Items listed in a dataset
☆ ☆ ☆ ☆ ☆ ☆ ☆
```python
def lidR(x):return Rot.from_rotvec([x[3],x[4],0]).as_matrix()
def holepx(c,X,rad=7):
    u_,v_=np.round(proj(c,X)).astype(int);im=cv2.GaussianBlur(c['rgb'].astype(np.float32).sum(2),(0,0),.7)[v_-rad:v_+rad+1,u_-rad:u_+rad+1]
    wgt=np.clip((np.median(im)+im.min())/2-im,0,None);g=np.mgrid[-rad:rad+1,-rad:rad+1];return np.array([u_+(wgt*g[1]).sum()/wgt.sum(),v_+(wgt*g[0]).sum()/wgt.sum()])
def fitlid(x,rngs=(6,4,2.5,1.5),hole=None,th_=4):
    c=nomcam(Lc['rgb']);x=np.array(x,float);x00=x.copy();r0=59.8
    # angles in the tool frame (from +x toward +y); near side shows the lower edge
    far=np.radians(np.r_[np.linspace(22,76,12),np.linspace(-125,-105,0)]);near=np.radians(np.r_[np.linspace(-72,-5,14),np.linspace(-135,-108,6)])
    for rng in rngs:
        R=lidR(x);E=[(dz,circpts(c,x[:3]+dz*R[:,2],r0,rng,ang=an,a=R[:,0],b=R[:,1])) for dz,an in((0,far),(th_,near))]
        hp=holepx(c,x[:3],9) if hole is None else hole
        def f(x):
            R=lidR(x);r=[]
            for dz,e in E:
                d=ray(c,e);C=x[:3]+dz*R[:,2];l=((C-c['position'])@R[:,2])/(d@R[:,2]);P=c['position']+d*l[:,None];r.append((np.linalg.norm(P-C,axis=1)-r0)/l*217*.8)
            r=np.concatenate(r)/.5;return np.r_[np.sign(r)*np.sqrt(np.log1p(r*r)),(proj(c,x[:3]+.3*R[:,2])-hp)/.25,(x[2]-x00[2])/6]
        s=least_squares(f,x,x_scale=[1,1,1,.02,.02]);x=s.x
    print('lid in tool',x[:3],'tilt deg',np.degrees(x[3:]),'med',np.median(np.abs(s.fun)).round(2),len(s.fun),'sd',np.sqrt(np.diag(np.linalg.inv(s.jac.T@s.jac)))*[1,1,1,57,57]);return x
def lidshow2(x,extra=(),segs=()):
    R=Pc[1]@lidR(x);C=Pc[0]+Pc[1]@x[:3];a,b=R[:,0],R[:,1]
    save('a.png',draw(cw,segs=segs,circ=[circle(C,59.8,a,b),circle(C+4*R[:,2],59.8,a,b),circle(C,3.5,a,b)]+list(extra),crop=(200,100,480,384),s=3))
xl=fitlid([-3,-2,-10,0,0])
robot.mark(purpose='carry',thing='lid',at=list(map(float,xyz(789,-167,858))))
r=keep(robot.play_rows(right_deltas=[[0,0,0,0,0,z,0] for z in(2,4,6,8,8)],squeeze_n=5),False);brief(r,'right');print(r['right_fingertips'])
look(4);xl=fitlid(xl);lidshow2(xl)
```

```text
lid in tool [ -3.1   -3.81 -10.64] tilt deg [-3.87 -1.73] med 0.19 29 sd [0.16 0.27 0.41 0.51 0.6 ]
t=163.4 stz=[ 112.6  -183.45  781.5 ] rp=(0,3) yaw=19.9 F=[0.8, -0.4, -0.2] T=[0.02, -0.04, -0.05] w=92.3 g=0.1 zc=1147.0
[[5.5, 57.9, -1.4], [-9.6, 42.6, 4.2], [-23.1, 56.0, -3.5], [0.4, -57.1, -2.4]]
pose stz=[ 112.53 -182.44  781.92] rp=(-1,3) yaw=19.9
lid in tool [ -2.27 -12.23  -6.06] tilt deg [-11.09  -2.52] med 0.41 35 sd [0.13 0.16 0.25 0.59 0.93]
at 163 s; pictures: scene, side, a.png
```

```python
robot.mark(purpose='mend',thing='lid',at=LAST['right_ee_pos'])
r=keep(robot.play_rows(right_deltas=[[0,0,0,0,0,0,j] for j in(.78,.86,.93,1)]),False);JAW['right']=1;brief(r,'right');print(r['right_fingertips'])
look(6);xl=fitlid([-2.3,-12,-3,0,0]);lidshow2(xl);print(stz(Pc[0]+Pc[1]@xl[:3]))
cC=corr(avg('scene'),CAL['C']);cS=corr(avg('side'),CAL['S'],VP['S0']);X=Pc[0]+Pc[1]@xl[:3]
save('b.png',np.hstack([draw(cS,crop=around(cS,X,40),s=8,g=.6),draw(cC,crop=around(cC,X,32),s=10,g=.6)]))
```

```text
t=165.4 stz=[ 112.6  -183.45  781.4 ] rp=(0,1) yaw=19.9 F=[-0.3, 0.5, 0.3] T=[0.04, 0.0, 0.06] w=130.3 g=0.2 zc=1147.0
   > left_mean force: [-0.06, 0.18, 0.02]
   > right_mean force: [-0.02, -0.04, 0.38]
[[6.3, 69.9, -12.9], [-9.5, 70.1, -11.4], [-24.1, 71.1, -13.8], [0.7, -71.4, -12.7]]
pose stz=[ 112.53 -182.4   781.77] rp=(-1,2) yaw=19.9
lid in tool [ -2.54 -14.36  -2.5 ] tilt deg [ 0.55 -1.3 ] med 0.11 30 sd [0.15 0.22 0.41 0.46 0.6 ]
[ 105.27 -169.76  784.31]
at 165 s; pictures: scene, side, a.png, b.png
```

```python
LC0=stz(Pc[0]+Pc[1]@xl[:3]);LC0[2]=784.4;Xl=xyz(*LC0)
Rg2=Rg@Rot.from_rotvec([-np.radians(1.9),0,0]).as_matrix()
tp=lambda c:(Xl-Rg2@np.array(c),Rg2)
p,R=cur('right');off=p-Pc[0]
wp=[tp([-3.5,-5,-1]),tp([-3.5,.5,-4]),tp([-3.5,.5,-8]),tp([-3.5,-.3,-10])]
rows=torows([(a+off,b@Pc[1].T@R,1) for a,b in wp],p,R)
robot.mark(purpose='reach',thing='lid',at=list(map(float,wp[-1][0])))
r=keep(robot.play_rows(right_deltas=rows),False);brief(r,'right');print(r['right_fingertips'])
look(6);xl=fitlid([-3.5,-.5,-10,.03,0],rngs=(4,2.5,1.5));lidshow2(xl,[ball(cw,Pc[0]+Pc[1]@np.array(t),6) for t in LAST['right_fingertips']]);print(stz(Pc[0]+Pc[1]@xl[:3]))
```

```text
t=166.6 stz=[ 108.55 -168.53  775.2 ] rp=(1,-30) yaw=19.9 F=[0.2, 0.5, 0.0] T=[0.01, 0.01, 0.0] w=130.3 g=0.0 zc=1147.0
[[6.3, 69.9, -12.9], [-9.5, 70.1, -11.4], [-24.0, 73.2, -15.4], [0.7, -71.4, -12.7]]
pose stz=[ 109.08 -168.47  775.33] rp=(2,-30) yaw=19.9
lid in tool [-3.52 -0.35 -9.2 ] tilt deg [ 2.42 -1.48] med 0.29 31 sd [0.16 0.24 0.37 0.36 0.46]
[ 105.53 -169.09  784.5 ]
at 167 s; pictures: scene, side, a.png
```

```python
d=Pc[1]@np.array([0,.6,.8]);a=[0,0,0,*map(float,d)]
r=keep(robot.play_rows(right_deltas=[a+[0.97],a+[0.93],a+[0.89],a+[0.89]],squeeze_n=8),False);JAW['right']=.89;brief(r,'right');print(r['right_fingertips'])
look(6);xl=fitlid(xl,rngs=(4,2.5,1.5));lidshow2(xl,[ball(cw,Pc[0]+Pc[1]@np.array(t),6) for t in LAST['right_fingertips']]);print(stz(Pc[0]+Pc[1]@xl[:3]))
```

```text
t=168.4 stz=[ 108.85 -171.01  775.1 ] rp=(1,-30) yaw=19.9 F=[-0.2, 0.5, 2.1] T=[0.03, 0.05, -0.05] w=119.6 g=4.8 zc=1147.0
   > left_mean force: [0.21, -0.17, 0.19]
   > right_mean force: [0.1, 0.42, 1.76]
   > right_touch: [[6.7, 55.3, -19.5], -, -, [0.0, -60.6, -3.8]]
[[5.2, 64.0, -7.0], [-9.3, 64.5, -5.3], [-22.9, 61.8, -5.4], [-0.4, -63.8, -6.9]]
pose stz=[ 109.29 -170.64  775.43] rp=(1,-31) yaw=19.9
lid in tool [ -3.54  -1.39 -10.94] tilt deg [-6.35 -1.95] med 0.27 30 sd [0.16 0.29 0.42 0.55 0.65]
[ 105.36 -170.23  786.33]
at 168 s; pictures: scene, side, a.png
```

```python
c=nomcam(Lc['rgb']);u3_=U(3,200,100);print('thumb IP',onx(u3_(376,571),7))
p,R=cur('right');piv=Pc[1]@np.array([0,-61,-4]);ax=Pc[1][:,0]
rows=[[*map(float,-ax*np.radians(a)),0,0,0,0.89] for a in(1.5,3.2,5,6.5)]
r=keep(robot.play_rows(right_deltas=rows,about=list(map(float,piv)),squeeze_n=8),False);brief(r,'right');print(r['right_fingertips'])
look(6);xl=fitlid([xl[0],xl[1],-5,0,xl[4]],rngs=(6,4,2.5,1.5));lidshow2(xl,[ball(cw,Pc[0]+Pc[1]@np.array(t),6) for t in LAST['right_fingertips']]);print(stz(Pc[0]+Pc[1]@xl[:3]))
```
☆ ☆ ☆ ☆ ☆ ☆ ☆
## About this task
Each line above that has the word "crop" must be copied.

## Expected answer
    save('a.png',draw(cw,segs=segs,circ=[circle(C,59.8,a,b),circle(C+4*R[:,2],59.8,a,b),circle(C,3.5,a,b)]+list(extra),crop=(200,100,480,384),s=3))
save('b.png',np.hstack([draw(cS,crop=around(cS,X,40),s=8,g=.6),draw(cC,crop=around(cC,X,32),s=10,g=.6)]))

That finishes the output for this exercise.